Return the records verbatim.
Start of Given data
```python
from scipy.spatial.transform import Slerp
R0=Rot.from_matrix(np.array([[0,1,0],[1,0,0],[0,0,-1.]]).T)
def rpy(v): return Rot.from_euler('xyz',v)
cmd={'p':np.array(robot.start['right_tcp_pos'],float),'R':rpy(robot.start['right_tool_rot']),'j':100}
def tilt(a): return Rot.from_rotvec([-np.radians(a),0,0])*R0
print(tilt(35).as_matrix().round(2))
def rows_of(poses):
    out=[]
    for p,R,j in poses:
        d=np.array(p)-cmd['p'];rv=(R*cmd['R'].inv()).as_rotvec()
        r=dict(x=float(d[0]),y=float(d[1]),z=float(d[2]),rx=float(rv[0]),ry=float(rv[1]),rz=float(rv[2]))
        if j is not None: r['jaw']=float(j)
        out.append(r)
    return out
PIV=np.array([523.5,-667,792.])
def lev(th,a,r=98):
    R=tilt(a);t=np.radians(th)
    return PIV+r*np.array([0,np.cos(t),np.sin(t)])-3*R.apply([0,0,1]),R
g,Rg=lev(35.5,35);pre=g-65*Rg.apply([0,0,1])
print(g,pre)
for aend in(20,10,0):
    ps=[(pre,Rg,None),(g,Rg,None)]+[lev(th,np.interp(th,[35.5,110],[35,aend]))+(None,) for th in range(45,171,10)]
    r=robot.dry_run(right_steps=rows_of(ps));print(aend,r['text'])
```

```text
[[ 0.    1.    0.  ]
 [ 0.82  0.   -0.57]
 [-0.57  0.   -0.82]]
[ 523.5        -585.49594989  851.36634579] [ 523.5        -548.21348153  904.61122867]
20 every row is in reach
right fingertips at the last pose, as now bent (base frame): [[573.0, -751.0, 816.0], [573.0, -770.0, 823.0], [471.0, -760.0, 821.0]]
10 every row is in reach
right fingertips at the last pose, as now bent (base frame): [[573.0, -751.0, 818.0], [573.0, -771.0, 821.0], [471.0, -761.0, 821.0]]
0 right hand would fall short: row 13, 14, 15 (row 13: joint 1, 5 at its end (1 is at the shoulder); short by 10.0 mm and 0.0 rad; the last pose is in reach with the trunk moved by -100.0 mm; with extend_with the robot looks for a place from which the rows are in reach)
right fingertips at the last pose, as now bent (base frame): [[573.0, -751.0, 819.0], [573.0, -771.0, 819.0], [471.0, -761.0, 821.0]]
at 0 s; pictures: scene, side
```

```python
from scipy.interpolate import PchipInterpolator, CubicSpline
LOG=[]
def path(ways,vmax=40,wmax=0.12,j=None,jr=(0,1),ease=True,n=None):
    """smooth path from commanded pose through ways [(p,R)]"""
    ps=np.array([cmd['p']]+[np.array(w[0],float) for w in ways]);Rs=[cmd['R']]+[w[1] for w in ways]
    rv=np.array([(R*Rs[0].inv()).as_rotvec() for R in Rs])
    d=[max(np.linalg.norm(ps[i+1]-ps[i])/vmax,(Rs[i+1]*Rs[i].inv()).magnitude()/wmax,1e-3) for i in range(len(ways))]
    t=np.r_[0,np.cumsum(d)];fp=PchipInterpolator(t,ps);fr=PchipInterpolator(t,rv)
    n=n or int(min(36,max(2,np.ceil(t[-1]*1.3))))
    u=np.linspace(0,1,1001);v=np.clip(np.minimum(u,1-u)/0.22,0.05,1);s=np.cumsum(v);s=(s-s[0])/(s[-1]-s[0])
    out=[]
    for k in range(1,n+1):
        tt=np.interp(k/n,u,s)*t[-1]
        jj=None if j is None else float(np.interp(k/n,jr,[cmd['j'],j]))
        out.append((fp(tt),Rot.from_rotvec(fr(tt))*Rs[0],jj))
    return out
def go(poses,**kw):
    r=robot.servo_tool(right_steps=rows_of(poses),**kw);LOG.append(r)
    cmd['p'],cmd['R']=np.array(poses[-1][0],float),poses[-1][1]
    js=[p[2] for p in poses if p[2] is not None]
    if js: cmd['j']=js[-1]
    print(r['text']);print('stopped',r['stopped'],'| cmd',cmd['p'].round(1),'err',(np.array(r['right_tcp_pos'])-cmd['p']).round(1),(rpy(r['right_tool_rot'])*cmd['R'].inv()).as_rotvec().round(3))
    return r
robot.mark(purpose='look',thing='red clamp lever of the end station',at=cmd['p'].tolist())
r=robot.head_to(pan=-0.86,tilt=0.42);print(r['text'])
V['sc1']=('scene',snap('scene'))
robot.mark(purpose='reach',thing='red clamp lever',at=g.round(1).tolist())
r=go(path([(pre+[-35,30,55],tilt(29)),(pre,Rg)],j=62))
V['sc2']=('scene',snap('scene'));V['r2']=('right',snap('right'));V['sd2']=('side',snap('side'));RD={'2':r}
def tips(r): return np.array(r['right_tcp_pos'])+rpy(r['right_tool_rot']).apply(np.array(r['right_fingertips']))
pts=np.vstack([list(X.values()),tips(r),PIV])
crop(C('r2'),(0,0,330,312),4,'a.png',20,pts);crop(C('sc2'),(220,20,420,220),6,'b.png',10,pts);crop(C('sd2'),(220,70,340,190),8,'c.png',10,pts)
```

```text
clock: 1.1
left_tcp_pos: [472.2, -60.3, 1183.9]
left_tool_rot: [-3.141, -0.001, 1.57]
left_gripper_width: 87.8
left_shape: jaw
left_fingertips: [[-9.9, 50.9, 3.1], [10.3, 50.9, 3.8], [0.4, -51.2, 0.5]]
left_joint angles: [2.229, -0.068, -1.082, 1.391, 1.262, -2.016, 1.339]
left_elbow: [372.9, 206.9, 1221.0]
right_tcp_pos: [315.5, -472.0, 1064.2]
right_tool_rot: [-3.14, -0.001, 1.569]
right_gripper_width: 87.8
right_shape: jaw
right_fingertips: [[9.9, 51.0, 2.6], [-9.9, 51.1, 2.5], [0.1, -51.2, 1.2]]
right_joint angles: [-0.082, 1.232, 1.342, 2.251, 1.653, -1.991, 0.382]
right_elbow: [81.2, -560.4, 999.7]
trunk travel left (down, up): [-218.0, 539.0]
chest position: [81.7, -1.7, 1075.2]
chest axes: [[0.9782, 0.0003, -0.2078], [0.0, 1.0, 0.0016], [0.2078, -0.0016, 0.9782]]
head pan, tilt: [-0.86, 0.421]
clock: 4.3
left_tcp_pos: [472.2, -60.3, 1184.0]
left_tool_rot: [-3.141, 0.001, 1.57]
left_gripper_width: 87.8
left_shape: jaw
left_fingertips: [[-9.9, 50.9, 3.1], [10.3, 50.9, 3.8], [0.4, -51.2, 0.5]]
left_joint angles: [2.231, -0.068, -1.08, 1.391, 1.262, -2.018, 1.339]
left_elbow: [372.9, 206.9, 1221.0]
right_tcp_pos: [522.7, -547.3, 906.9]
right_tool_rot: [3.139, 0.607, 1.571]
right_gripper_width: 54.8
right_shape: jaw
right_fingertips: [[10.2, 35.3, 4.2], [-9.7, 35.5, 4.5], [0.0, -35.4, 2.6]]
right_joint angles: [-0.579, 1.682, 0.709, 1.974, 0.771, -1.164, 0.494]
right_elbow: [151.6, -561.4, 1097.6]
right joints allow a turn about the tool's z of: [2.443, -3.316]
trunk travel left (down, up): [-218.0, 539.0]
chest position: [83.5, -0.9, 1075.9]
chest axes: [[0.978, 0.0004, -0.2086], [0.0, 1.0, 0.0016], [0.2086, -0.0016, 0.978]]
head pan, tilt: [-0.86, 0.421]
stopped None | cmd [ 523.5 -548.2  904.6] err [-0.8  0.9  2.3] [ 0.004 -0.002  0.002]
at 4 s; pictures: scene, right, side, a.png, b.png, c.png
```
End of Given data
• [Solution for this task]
```python
from scipy.spatial.transform import Slerp
R0=Rot.from_matrix(np.array([[0,1,0],[1,0,0],[0,0,-1.]]).T)
def rpy(v): return Rot.from_euler('xyz',v)
cmd={'p':np.array(robot.start['right_tcp_pos'],float),'R':rpy(robot.start['right_tool_rot']),'j':100}
def tilt(a): return Rot.from_rotvec([-np.radians(a),0,0])*R0
print(tilt(35).as_matrix().round(2))
def rows_of(poses):
    out=[]
    for p,R,j in poses:
        d=np.array(p)-cmd['p'];rv=(R*cmd['R'].inv()).as_rotvec()
        r=dict(x=float(d[0]),y=float(d[1]),z=float(d[2]),rx=float(rv[0]),ry=float(rv[1]),rz=float(rv[2]))
        if j is not None: r['jaw']=float(j)
        out.append(r)
    return out
PIV=np.array([523.5,-667,792.])
def lev(th,a,r=98):
    R=tilt(a);t=np.radians(th)
    return PIV+r*np.array([0,np.cos(t),np.sin(t)])-3*R.apply([0,0,1]),R
g,Rg=lev(35.5,35);pre=g-65*Rg.apply([0,0,1])
print(g,pre)
for aend in(20,10,0):
    ps=[(pre,Rg,None),(g,Rg,None)]+[lev(th,np.interp(th,[35.5,110],[35,aend]))+(None,) for th in range(45,171,10)]
    r=robot.dry_run(right_steps=rows_of(ps));print(aend,r['text'])
```

```text
[[ 0.    1.    0.  ]
 [ 0.82  0.   -0.57]
 [-0.57  0.   -0.82]]
[ 523.5        -585.49594989  851.36634579] [ 523.5        -548.21348153  904.61122867]
20 every row is in reach
right fingertips at the last pose, as now bent (base frame): [[573.0, -751.0, 816.0], [573.0, -770.0, 823.0], [471.0, -760.0, 821.0]]
10 every row is in reach
right fingertips at the last pose, as now bent (base frame): [[573.0, -751.0, 818.0], [573.0, -771.0, 821.0], [471.0, -761.0, 821.0]]
0 right hand would fall short: row 13, 14, 15 (row 13: joint 1, 5 at its end (1 is at the shoulder); short by 10.0 mm and 0.0 rad; the last pose is in reach with the trunk moved by -100.0 mm; with extend_with the robot looks for a place from which the rows are in reach)
right fingertips at the last pose, as now bent (base frame): [[573.0, -751.0, 819.0], [573.0, -771.0, 819.0], [471.0, -761.0, 821.0]]
at 0 s; pictures: scene, side
```

```python
from scipy.interpolate import PchipInterpolator, CubicSpline
LOG=[]
def path(ways,vmax=40,wmax=0.12,j=None,jr=(0,1),ease=True,n=None):
    """smooth path from commanded pose through ways [(p,R)]"""
    ps=np.array([cmd['p']]+[np.array(w[0],float) for w in ways]);Rs=[cmd['R']]+[w[1] for w in ways]
    rv=np.array([(R*Rs[0].inv()).as_rotvec() for R in Rs])
    d=[max(np.linalg.norm(ps[i+1]-ps[i])/vmax,(Rs[i+1]*Rs[i].inv()).magnitude()/wmax,1e-3) for i in range(len(ways))]
    t=np.r_[0,np.cumsum(d)];fp=PchipInterpolator(t,ps);fr=PchipInterpolator(t,rv)
    n=n or int(min(36,max(2,np.ceil(t[-1]*1.3))))
    u=np.linspace(0,1,1001);v=np.clip(np.minimum(u,1-u)/0.22,0.05,1);s=np.cumsum(v);s=(s-s[0])/(s[-1]-s[0])
    out=[]
    for k in range(1,n+1):
        tt=np.interp(k/n,u,s)*t[-1]
        jj=None if j is None else float(np.interp(k/n,jr,[cmd['j'],j]))
        out.append((fp(tt),Rot.from_rotvec(fr(tt))*Rs[0],jj))
    return out
def go(poses,**kw):
    r=robot.servo_tool(right_steps=rows_of(poses),**kw);LOG.append(r)
    cmd['p'],cmd['R']=np.array(poses[-1][0],float),poses[-1][1]
    js=[p[2] for p in poses if p[2] is not None]
    if js: cmd['j']=js[-1]
    print(r['text']);print('stopped',r['stopped'],'| cmd',cmd['p'].round(1),'err',(np.array(r['right_tcp_pos'])-cmd['p']).round(1),(rpy(r['right_tool_rot'])*cmd['R'].inv()).as_rotvec().round(3))
    return r
robot.mark(purpose='look',thing='red clamp lever of the end station',at=cmd['p'].tolist())
r=robot.head_to(pan=-0.86,tilt=0.42);print(r['text'])
V['sc1']=('scene',snap('scene'))
robot.mark(purpose='reach',thing='red clamp lever',at=g.round(1).tolist())
r=go(path([(pre+[-35,30,55],tilt(29)),(pre,Rg)],j=62))
V['sc2']=('scene',snap('scene'));V['r2']=('right',snap('right'));V['sd2']=('side',snap('side'));RD={'2':r}
def tips(r): return np.array(r['right_tcp_pos'])+rpy(r['right_tool_rot']).apply(np.array(r['right_fingertips']))
pts=np.vstack([list(X.values()),tips(r),PIV])
crop(C('r2'),(0,0,330,312),4,'a.png',20,pts);crop(C('sc2'),(220,20,420,220),6,'b.png',10,pts);crop(C('sd2'),(220,70,340,190),8,'c.png',10,pts)
```

```text
clock: 1.1
left_tcp_pos: [472.2, -60.3, 1183.9]
left_tool_rot: [-3.141, -0.001, 1.57]
left_gripper_width: 87.8
left_shape: jaw
left_fingertips: [[-9.9, 50.9, 3.1], [10.3, 50.9, 3.8], [0.4, -51.2, 0.5]]
left_joint angles: [2.229, -0.068, -1.082, 1.391, 1.262, -2.016, 1.339]
left_elbow: [372.9, 206.9, 1221.0]
right_tcp_pos: [315.5, -472.0, 1064.2]
right_tool_rot: [-3.14, -0.001, 1.569]
right_gripper_width: 87.8
right_shape: jaw
right_fingertips: [[9.9, 51.0, 2.6], [-9.9, 51.1, 2.5], [0.1, -51.2, 1.2]]
right_joint angles: [-0.082, 1.232, 1.342, 2.251, 1.653, -1.991, 0.382]
right_elbow: [81.2, -560.4, 999.7]
trunk travel left (down, up): [-218.0, 539.0]
chest position: [81.7, -1.7, 1075.2]
chest axes: [[0.9782, 0.0003, -0.2078], [0.0, 1.0, 0.0016], [0.2078, -0.0016, 0.9782]]
head pan, tilt: [-0.86, 0.421]
clock: 4.3
left_tcp_pos: [472.2, -60.3, 1184.0]
left_tool_rot: [-3.141, 0.001, 1.57]
left_gripper_width: 87.8
left_shape: jaw
left_fingertips: [[-9.9, 50.9, 3.1], [10.3, 50.9, 3.8], [0.4, -51.2, 0.5]]
left_joint angles: [2.231, -0.068, -1.08, 1.391, 1.262, -2.018, 1.339]
left_elbow: [372.9, 206.9, 1221.0]
right_tcp_pos: [522.7, -547.3, 906.9]
right_tool_rot: [3.139, 0.607, 1.571]
right_gripper_width: 54.8
right_shape: jaw
right_fingertips: [[10.2, 35.3, 4.2], [-9.7, 35.5, 4.5], [0.0, -35.4, 2.6]]
right_joint angles: [-0.579, 1.682, 0.709, 1.974, 0.771, -1.164, 0.494]
right_elbow: [151.6, -561.4, 1097.6]
right joints allow a turn about the tool's z of: [2.443, -3.316]
trunk travel left (down, up): [-218.0, 539.0]
chest position: [83.5, -0.9, 1075.9]
chest axes: [[0.978, 0.0004, -0.2086], [0.0, 1.0, 0.0016], [0.2086, -0.0016, 0.978]]
head pan, tilt: [-0.86, 0.421]
stopped None | cmd [ 523.5 -548.2  904.6] err [-0.8  0.9  2.3] [ 0.004 -0.002  0.002]
at 4 s; pictures: scene, right, side, a.png, b.png, c.png
```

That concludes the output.